Shopping For God. . .

The fact that we as adults all too often define ourselves by our work and worldly possessions has not been lost on our kids. In today’s world, that message is powerfully and consistently reinforced by the pervasive presence of a marketing machine that sells worldly possessions on the false premise that they are ultimately redemptive, offering us satisfaction, purpose, meaning, and personal peace. Not only are our kids swimming and marinating in the soup of that marketing message from birth, but they are swimming with millions of their peers who have bought into and believed that same message. And now, materialism, entitlement, and conspicuous consumption are marks of both youth culture and our culture at large.

fashion trends 3While hunting down spending trends here in the U.S., I ran across this real time counter from Retale that tracks our retail habits in real time. This is worth a look! Go ahead. Open this link in another window. And then let it run while you keep reading. We sure do eat a lot of McDonald’s fries while we drink our Starbucks coffees, don’t we?!?

What are we really looking for when we spend our money? Are we looking for a durable, high-quality product that will serve a utilitarian purpose and meet a real need? Or, are we looking to satisfy our wants in an effort to fill a hole in our soul? If it’s the latter, welcome to a lifetime of endless spending and buying.

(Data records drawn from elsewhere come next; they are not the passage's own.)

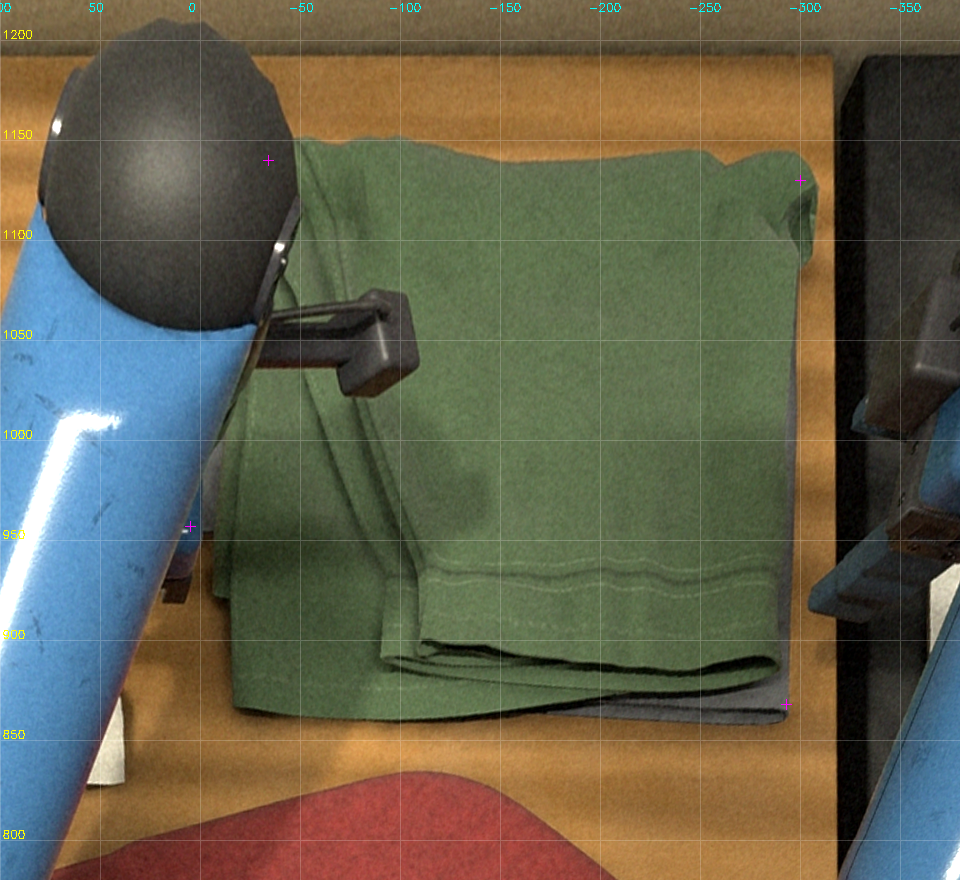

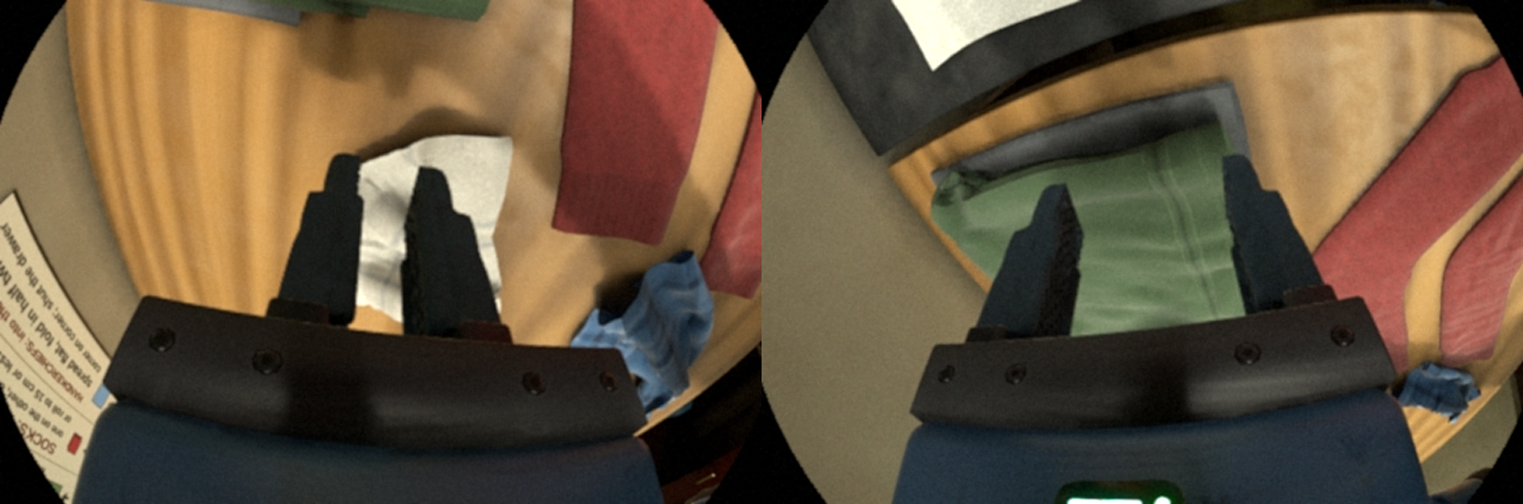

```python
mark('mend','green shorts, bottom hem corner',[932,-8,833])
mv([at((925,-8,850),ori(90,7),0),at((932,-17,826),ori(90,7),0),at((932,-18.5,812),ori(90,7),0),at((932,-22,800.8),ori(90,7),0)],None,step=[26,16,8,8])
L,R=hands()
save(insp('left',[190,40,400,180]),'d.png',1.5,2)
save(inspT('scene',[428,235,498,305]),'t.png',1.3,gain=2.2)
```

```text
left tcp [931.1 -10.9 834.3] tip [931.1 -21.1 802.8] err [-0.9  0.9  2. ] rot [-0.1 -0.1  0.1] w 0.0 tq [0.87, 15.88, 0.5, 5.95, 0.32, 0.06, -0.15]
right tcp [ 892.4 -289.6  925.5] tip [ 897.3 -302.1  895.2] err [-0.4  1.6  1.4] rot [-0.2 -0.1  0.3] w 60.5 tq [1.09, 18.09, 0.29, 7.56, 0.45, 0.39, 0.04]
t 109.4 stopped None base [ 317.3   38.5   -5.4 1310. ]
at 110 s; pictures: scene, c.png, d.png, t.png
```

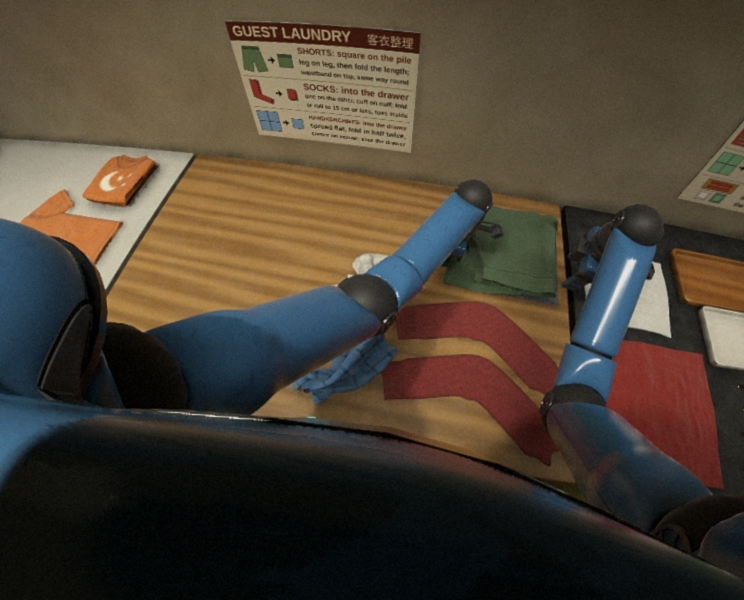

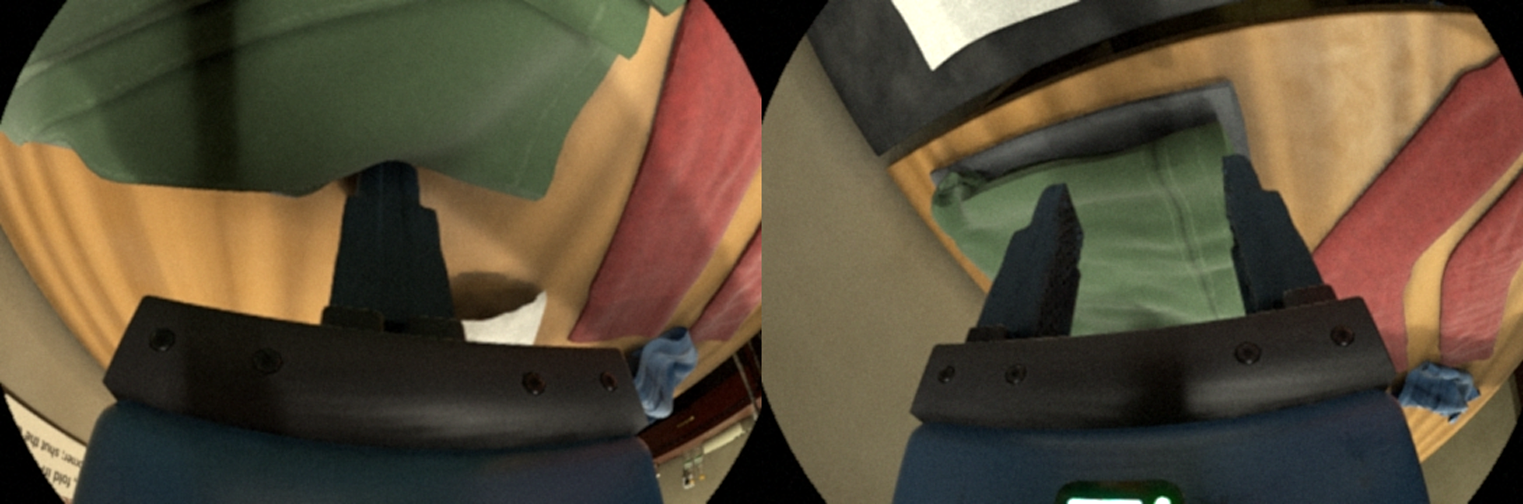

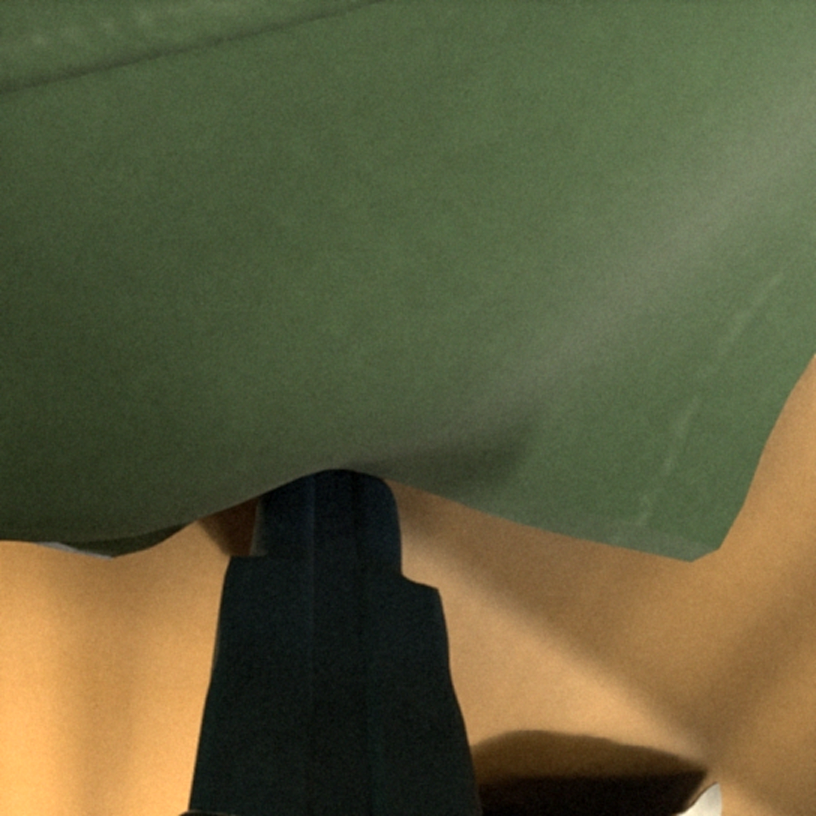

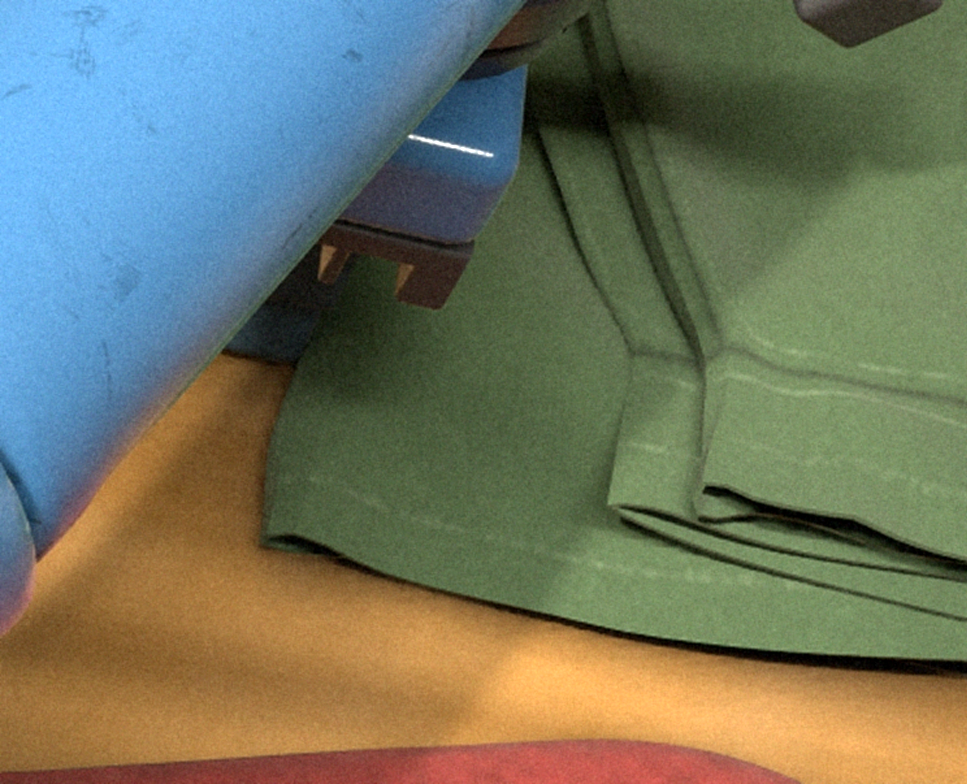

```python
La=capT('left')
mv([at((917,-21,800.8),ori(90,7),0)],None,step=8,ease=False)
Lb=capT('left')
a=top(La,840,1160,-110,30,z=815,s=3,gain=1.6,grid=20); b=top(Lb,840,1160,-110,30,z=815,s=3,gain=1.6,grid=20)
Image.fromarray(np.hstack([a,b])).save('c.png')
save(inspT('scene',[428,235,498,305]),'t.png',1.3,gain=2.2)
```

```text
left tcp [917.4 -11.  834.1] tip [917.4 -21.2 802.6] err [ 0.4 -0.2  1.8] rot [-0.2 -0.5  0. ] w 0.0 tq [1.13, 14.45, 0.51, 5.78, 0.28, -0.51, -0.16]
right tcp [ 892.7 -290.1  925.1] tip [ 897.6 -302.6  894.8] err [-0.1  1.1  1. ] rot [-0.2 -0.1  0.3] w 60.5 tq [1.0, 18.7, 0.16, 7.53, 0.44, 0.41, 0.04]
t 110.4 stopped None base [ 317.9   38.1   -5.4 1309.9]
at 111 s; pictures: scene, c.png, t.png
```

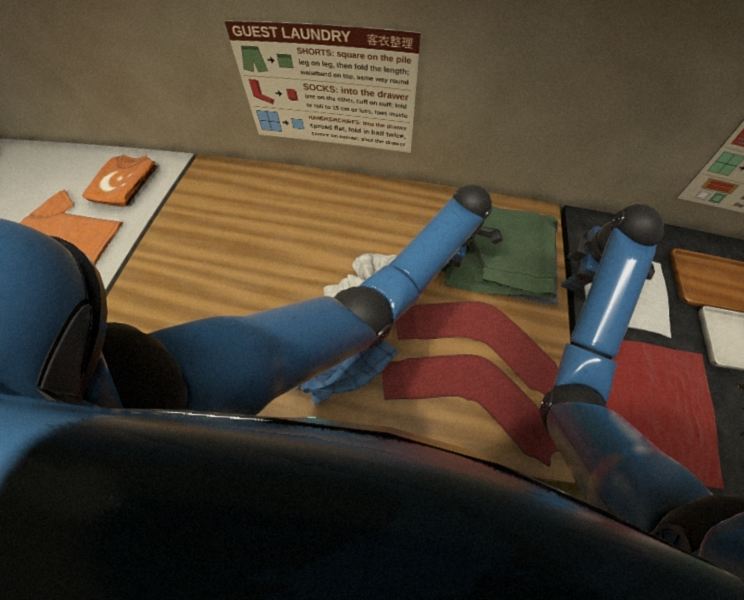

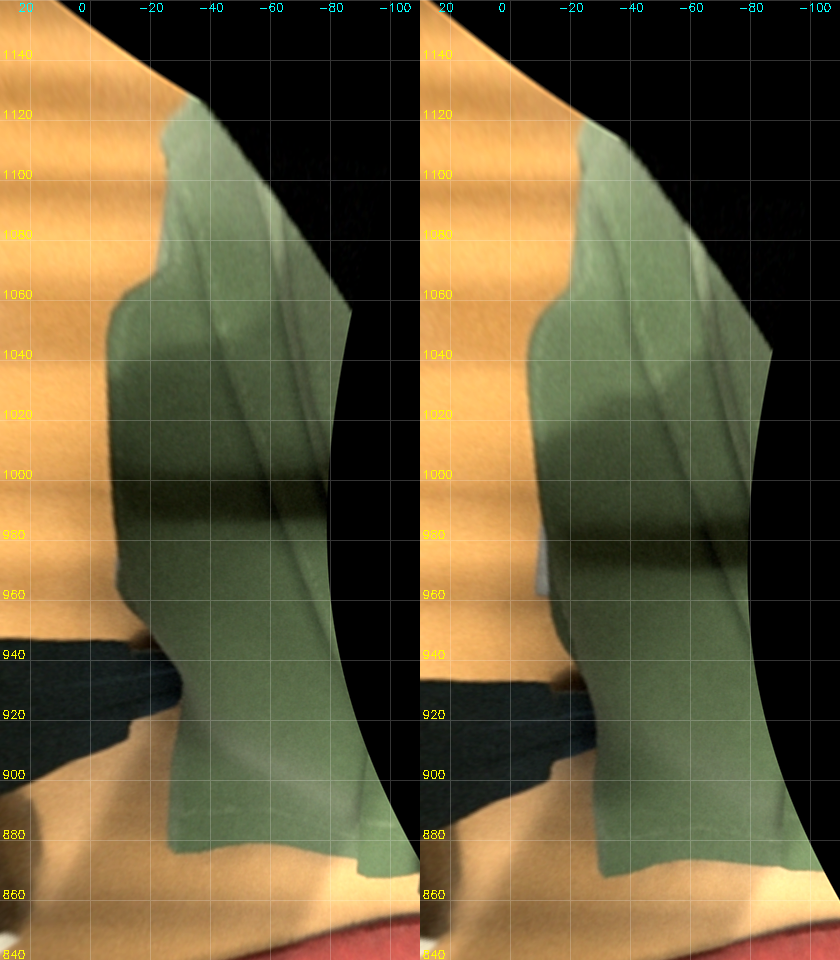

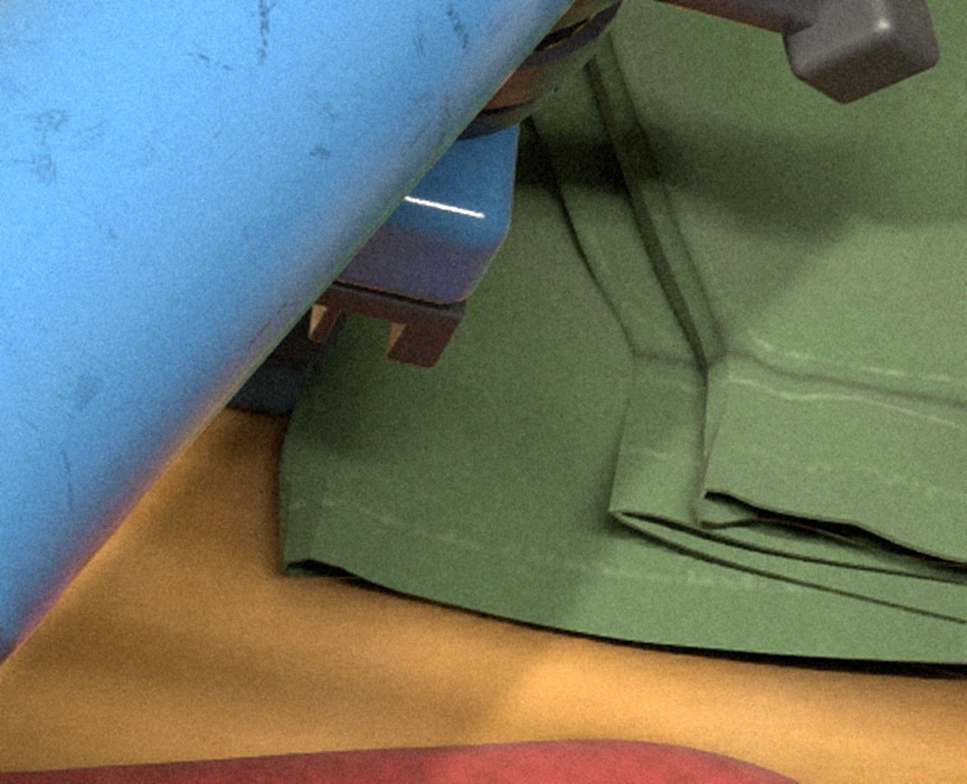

John Mayer sang about exercise in futility a few years ago. Remember his song “Something’s Missing?” (see below). He sings, “I’m dizzy from the shopping malls/I searched for joy, but I bought it all/It doesn’t help the hunger pains/And a thirst I’d have to drown first to satiate. . . Something’s missing/And I don’t know how to fix it/Something’s missing/And I don’t know what it is at all.”

Over the last few days, I’ve been digging in to the late Walker Percy’s Lost in the Cosmos: The Last Self-Help Book. In his chapter entitled “The Self as Nought: Why Most Women and Some Men, are Subject to Fashion,” Percy dissects our love of stuff. Granted, he wrote the book over 30 years ago, so his ascription of fashion to women more than man is out-of-date. . . a reality that makes his commentary even more timely and true!

Percy wrote, “There is no fashion so absurd, even grotesque, that it cannot be adopted, given two things: the authority of the fashion-setter (Percy mentions Dior and Jackie-O here. In today’s world, there’s an infinite number of examples of people who are jockeying for the lead in fashion-setting) and vacuity or noughtness of the consumer.” Insightful and accurate for sure.

The self, Percy writes, actually morphs as we indulge ourselves in a lifestyle of trying to stay up-to-date and fashionable, a scary thought when you think about how so many now label themselves as a “fashionista.”  These devoted followers of fashion trends (whether conscious and deliberate, or unconsciously striving to keep in step), Percy says, go through “the stages of consumption.”

Here’s how Percy describes this never-ending cycle in which we can momentarily gain the world (over and over and over again), but lose ourselves. . .

First stage: You see an article or a style worn by a person with a certain authority. At first glance it seems outlandish, even absurd. Or ugly, like the long skirt of the New Look of the 1950s.

Second stage: You see more people wearing it. It is still outlandish, but it is an outlandish something and you are fading.

Third stage: You try it on. The saleslady says it is you. You laugh, shrug, shake your head, but secretly the possibility is born that it can be you.

Fourth stage: You but it and wear it. For a while, it is you and you are it. That is, you perceive it as informing you and you as informed, either as a new you or the old real you which has never come to light before.

Fifth stage: Gradually the new style becomes everyday, quotidian, rendered neutral. No matter how exotic it is, like a morsel to which an amoeba is attracted and which it surrounds and takes into itself, it is devoured and becomes part of the transparent flowing substance of the amoeba.

Sixth stage: After a sufficient lapse of time, the husk or residue of the new style is excreted and becomes an oddity, a slightly shameful thing but still attached, like the waste in the excretory vacuole of the amoeba.

Percy continues, “If you don’t believe this, take a look at an old snapshot of yourself. . . You will laugh or frown and put it away. It looks queer. It is no only not you. It is a not-you.”

We’re so easily swayed, aren’t we? So easily fooled. It doesn’t matter our age. We groan and cry out to be healed, and we keep slopping on expensive and time-dated salves that never make us any better. In fact, the habit-forming nature of those salves only render our wounds more deadly, making us want to go back in search of the next-best-fashionable-thing.

Augustine got it right. He wrote, “Thou has made us for thyself, O Lord, and our hearts are restless until they find their rest in thee.”